Northern Iowa's bench was incredulous at some combination of the call or Jesperson's decision-making, as the game was first slowly, now rather quickly, slipping from the claws of the Panthers.

Northern Iowa 71, Texas A&M 71

Time remaining when the offensive possession started: 4.8 seconds
Time remaining when the offensive possession ended: 1.9 seconds
Total dribbles: One
Basket made by: Admon Gilder

It must've been a bad case of deja vu for Northern Iowa as once again a Panthers played was trapped in the far right corner of the floor, only this time it was Washpun, the point guard. He had nowhere to go, and feeling the pressure – the pressure of the defense, the pressure of time, the pressure of one of the most unlikely collapses in the sport's history – he, like Jesperson, attempted to jump and throw the ball out of bounds off a Texas A&M defender.

He, too, missed.

In reality, he should've been called for a five-second call, which actually would've been a better alternative for the Panthers. He caught the inbounds pass with 11.8 seconds remaining and held onto it until there were 5.6 seconds left on the clock.

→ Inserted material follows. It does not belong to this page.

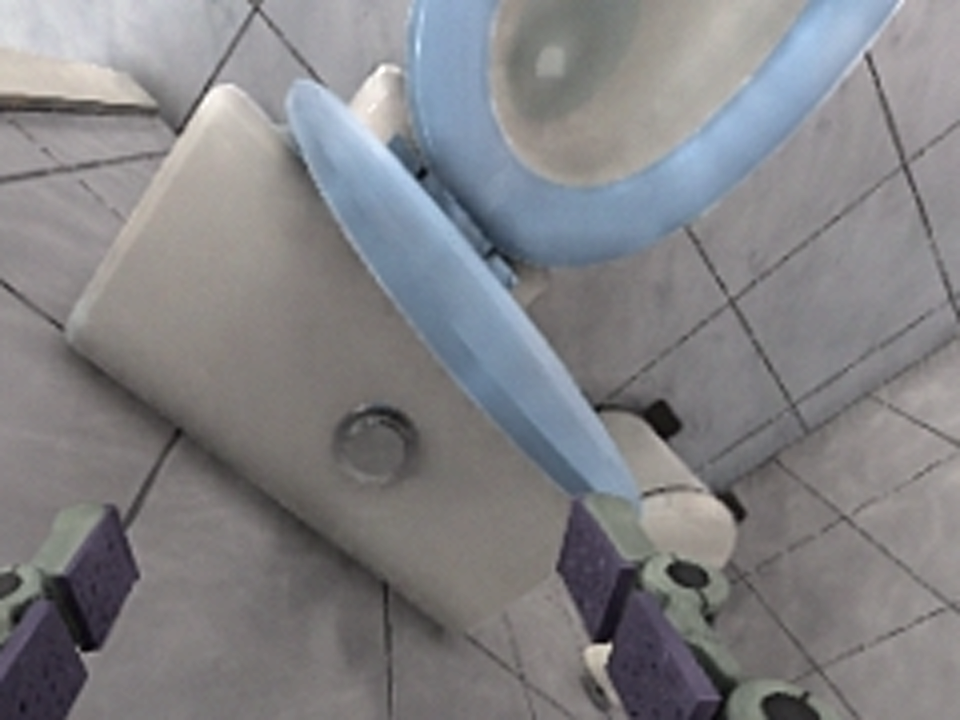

But the call, which at least would've allowed Northern Iowa to set its defense, wasn't made and Gilder picked it up after one bounce. He dribbled once, with Jesperson as the Panthers' last line of defense. Jesperson, now protecting just a two-point lead and having just given up a three-point play on a similar play, actually moved out of the way to ensure that he didn't foul Gilder, potentially setting up an Aggies win in regulation.

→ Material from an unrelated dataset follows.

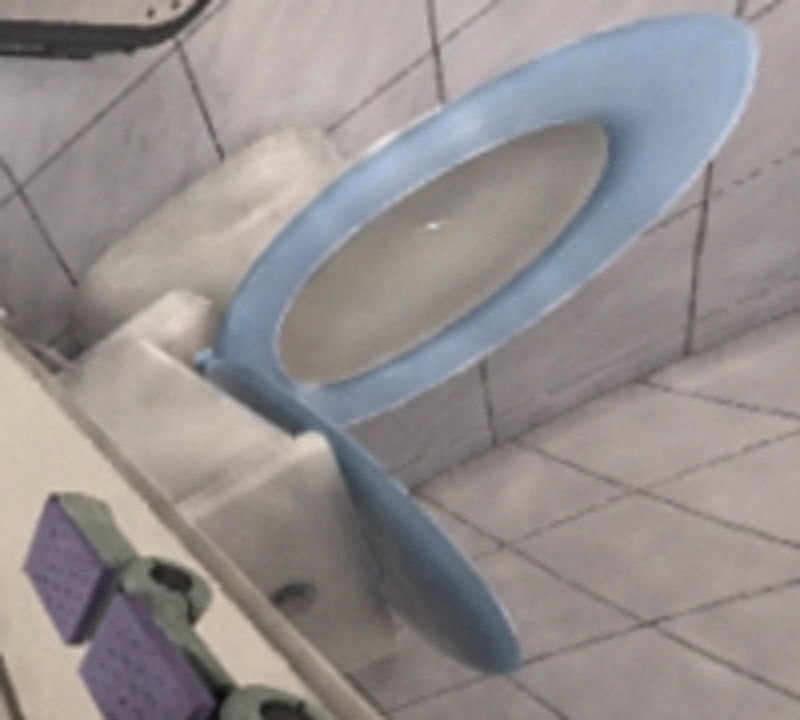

Gilder laid the ball in high – very high – off the glass and it dropped in.

Northern Iowa, which just two days earlier had dispatched the University of Texas on Jesperson's 50-foot prayer – the longest, game-winning buzzer-beater in the history of the NCAA men's basketball tournament – now had the chance to do the same to another flagship university in the Lonestar State, one that's about two hours northeast of Austin.

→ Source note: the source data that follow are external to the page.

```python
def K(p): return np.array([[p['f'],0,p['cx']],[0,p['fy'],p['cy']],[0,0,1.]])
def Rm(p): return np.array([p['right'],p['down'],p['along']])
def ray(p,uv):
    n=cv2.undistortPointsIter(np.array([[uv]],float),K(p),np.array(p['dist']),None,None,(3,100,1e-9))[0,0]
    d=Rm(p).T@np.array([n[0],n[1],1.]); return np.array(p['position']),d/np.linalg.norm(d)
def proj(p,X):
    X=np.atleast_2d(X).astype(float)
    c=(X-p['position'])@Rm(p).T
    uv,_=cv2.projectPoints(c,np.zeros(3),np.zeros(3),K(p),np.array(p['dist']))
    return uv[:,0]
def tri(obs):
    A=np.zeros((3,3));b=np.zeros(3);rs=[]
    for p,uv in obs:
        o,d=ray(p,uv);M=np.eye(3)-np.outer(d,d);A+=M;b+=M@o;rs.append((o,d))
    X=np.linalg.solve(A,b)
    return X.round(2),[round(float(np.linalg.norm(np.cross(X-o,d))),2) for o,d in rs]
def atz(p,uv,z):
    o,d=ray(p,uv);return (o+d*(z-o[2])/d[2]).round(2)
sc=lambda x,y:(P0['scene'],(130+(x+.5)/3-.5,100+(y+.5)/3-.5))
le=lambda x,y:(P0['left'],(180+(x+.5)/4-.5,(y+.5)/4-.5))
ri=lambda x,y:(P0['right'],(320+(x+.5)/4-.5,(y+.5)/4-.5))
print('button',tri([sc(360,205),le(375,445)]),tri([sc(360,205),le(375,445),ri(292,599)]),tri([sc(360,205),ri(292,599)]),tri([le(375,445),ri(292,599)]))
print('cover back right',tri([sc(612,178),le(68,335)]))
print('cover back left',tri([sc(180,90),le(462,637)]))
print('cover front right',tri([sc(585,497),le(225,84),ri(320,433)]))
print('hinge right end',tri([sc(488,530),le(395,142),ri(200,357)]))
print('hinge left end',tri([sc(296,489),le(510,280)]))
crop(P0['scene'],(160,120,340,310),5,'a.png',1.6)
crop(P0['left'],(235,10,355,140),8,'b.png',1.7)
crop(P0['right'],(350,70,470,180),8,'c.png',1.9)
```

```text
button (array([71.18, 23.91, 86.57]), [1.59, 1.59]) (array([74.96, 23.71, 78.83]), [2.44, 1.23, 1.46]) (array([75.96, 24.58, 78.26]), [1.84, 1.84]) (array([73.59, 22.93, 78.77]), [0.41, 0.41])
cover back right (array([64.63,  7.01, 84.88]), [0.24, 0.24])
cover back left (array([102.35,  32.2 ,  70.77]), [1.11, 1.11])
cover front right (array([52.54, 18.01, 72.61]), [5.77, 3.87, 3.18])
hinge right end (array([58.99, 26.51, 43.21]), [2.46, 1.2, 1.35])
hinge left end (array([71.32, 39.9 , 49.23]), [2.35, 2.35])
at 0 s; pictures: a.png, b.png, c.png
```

One more fortuitous heave would erase all of the live-ball turnovers and defensive lapses.

This time Jesperson was the inbounder. Washpun was the recipient. He turned and fired a shot from some 70 feet away from what would've been the world's greatest magic eraser. He hit the backboard, but his shot was too high, and the game, which was on pace for a double-digit defeat only breaths earlier, went to overtime.

"OT in OKC," said Washburn, the play-by-play man.

The first overtime

Below, you can watch the game starting at the first overtime period.

Northern Iowa, which closed regulation on a remarkable 14-2 run, also scored the first three points of overtime on an old-fashioned three-point play from House. Neither team led by more than three points in the first overtime, with Texas A&M needing a two-handed runner in the lane from Caruso with 5.9 seconds left.

"Plenty of time," Gminski, the color analyst said. This time, Jesperson did receive the inbounds pass and he tried to see if you could pull two rabbits out of the same hat. With just over four seconds left in overtime – enough for maybe two more dribbles, or one pass and one dribble – he pulled up from very nearly the same spot of his shot that beat Texas.

"Jesperson, are you kidding me!?" said Blackburn. But Jesperson's shot was off the mark and there was actually enough time for Caruso to attempt a last-second heave of his own, which appeared to have the right trajectory, but it was short on length.

The teams went to a second overtime.

The second overtime

Texas A&M outscored Northern Iowa 9-5 in the second overtime, when perhaps the law of averages caught up to the once-powering Panthers. Give a more talented team, as defined by things like NBA careers and recruiting evaluations, more time, and odds are they'll be more likely to win.

No one scored for the first minute and 28 seconds of overtime, until Northern Iowa's Morgan made a free throw. Texas A&M then rattled off five points in a row. With about seven seconds left and Texas A&M up four, Morgan's 3-point attempt was off the mark, and the collapse was complete.

Texas A&M went down in the record book as the team that overcame the largest deficit with less than one minute remaining to win the game.